In another series of collaborative studies, we focused on the use of the potent alpha emitter bismuth-213 for radionuclide therapy [15,16,17,18]. So, we optimized the labeling conditions of 213Bi-DOTATATE for preclinical applications of peptide receptor-targeted alpha therapy plus we evaluated whether 213Bi-DOTATATE was suitable for the treatment of both larger neuroendocrine tumors overexpressing SSTR2 in comparison to its effectiveness in smaller tumors. Based on the results of the studies we concluded that 213Bi-DOTATATE demonstrated a great therapeutic effect in both small and larger tumor lesions, whereas higher probability for stable disease was found in animals with small tumors.

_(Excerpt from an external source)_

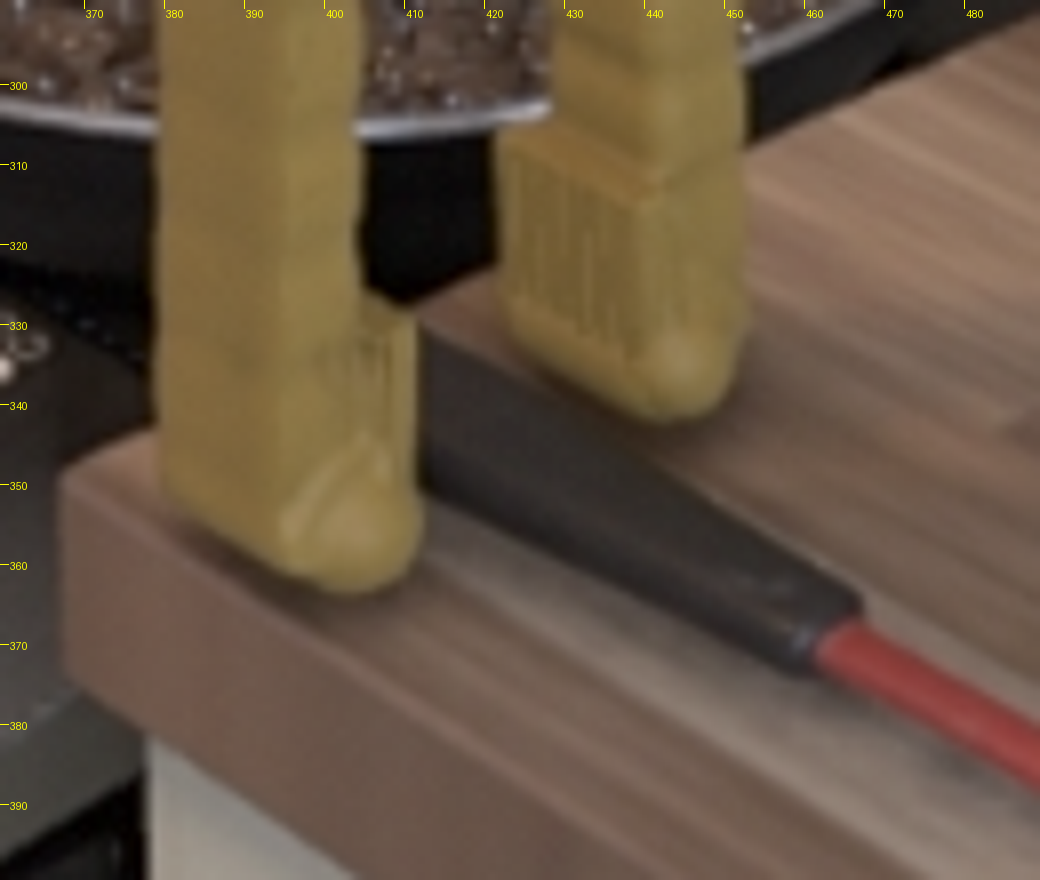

In the text above, beautiful examples of translational research, from bench to bedside, have been shown. To further improve translational research, sophisticated cancer models are now available to address cancer-related research questions. Technological developments in probe synthesis and labeling have resulted in most promising imaging and therapeutic probes with the potential for basic research, as well as for translational and clinical applications. Moreover, translational collaborative studies as referred to above have shown that developments and improvements of multimodal imaging methods for use in animal research have substantially strengthened the field of preclinical theranostics. Improvements in all these research fields improved rapid translation of new therapies into the clinic [19].
We conclude that the future of radiopharmaceuticals for imaging and therapy is radiant. The field of theranostics will flourish even more when applying novel intra-arterial applications, targeting antagonists with better-targeting profiles, the application of novel radionuclides, including the powerful alpha emitters, and combination therapies.
8.3 Fruits of Doctor Baum
In Bad Berka, Prof. Baum and his team apply theranostics in cancer patients from all over the world with great success. Prof. Baum arrived in Bad Berka in 1997 to initiate a Nuclear Medicine department there; in the meantime, it became very well known for the application of theranostics. It has developed to an ENETS Center of Excellence where patients from many different parts of the world are being treated using PRRT with beta and alpha particle emitting radionuclides. PRRT is now approved by the European Medical Agency (EMA) and the Food and Drug Administration (FDA). In Bad Berka, around 1000 therapies are given each year in the large station with 22 beds. Not only patients with neuroendocrine tumors are being treated with PRRT, also patients suffering from other tumor types, like e.g. prostate cancer, can be treated now using novel theranostics, which is great news for all kinds of patients suffering from these cancers.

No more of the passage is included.